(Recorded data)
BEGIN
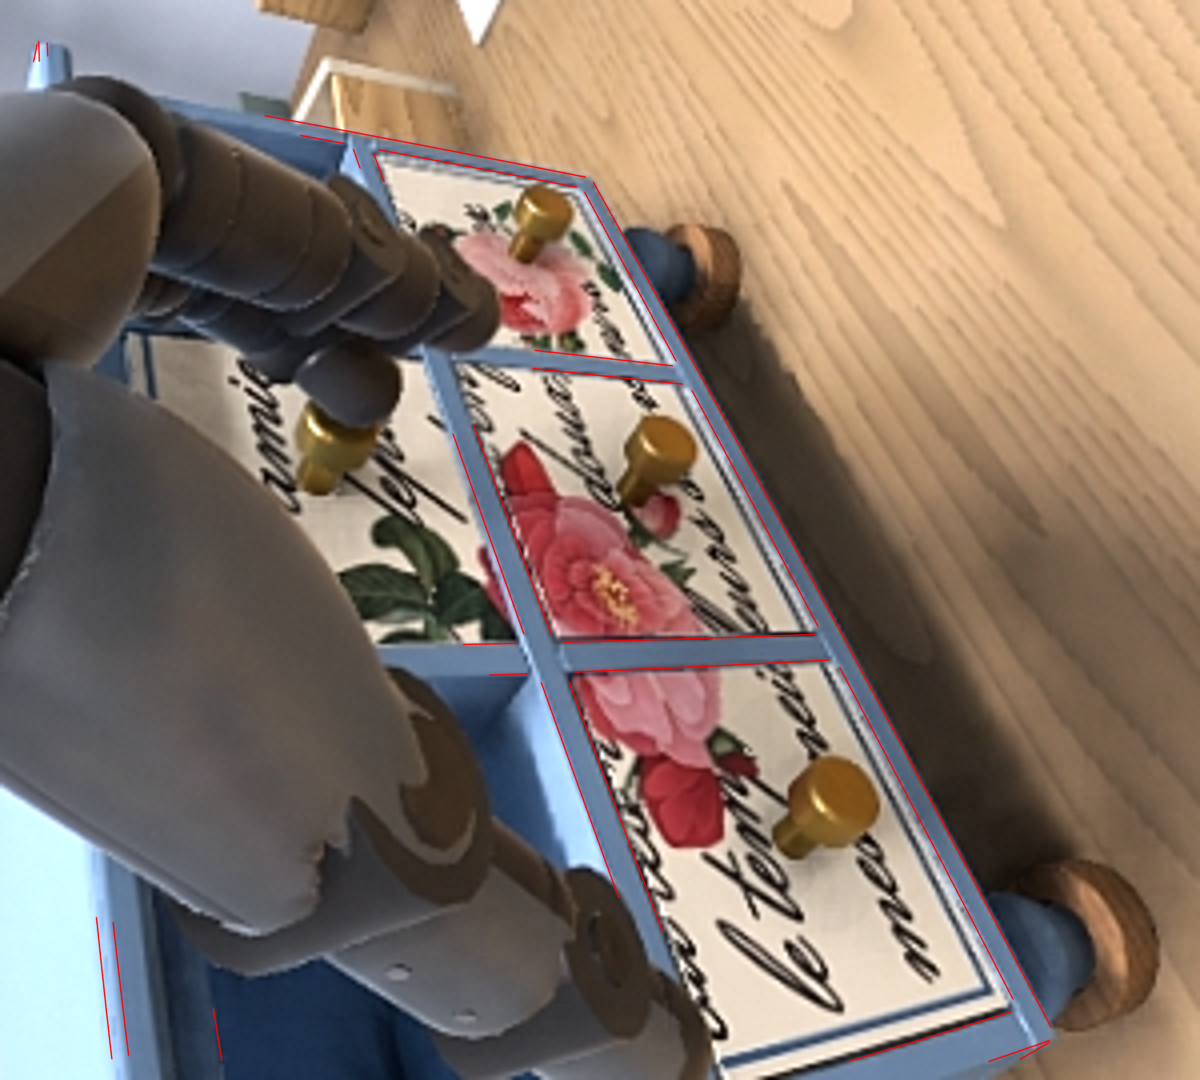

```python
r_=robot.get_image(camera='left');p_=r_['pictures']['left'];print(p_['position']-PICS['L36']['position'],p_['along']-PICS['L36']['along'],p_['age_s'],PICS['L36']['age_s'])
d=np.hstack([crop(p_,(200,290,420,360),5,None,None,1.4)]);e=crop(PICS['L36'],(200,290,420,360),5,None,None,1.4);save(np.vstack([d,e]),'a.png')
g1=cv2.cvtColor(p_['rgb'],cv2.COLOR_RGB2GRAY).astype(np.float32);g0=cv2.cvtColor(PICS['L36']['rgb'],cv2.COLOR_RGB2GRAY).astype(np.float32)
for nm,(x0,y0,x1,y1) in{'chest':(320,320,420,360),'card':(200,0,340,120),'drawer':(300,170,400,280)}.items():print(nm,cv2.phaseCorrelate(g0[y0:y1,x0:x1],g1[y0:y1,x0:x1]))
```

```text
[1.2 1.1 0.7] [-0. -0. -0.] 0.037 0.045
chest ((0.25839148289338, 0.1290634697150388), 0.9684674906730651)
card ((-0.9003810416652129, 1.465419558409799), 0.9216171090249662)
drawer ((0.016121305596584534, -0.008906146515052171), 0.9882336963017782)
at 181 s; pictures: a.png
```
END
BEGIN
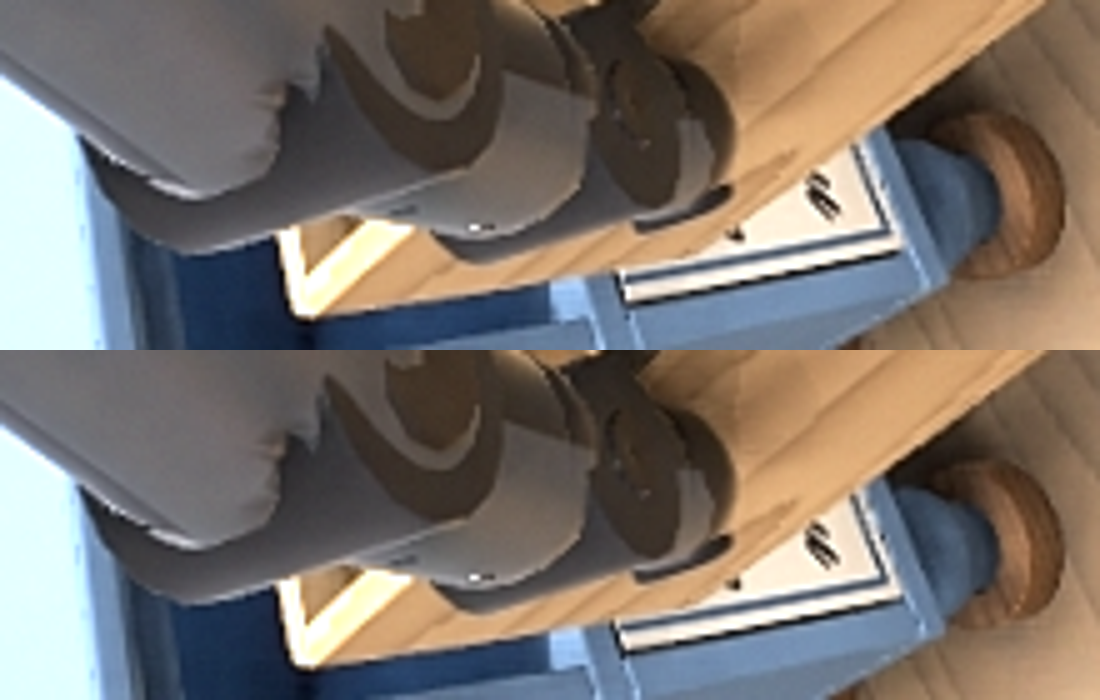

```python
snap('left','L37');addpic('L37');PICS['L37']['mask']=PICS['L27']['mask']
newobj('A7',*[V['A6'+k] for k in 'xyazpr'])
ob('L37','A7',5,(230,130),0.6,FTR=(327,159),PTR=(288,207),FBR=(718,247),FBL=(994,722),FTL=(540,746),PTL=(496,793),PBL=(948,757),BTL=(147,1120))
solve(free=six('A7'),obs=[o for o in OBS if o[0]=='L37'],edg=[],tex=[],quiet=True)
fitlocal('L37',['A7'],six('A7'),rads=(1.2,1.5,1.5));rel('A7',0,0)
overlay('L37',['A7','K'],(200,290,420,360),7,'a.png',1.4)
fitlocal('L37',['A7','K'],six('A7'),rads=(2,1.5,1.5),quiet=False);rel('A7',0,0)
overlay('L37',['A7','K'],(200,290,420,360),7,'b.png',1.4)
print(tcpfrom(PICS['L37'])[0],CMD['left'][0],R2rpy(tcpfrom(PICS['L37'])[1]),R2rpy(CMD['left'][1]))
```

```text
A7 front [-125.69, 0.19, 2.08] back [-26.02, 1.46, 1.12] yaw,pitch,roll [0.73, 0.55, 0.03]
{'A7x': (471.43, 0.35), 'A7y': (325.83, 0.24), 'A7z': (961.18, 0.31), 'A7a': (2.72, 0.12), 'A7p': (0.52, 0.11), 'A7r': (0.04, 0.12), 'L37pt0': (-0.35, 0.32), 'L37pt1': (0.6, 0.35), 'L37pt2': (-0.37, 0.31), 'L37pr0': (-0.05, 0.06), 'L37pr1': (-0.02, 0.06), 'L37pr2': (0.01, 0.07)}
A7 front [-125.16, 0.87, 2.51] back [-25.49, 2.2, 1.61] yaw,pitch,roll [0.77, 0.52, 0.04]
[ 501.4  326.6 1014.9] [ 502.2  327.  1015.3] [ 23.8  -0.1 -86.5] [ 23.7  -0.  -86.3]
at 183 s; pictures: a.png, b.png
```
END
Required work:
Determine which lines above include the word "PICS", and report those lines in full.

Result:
r_=robot.get_image(camera='left');p_=r_['pictures']['left'];print(p_['position']-PICS['L36']['position'],p_['along']-PICS['L36']['along'],p_['age_s'],PICS['L36']['age_s'])
d=np.hstack([crop(p_,(200,290,420,360),5,None,None,1.4)]);e=crop(PICS['L36'],(200,290,420,360),5,None,None,1.4);save(np.vstack([d,e]),'a.png')
g1=cv2.cvtColor(p_['rgb'],cv2.COLOR_RGB2GRAY).astype(np.float32);g0=cv2.cvtColor(PICS['L36']['rgb'],cv2.COLOR_RGB2GRAY).astype(np.float32)
snap('left','L37');addpic('L37');PICS['L37']['mask']=PICS['L27']['mask']
print(tcpfrom(PICS['L37'])[0],CMD['left'][0],R2rpy(tcpfrom(PICS['L37'])[1]),R2rpy(CMD['left'][1]))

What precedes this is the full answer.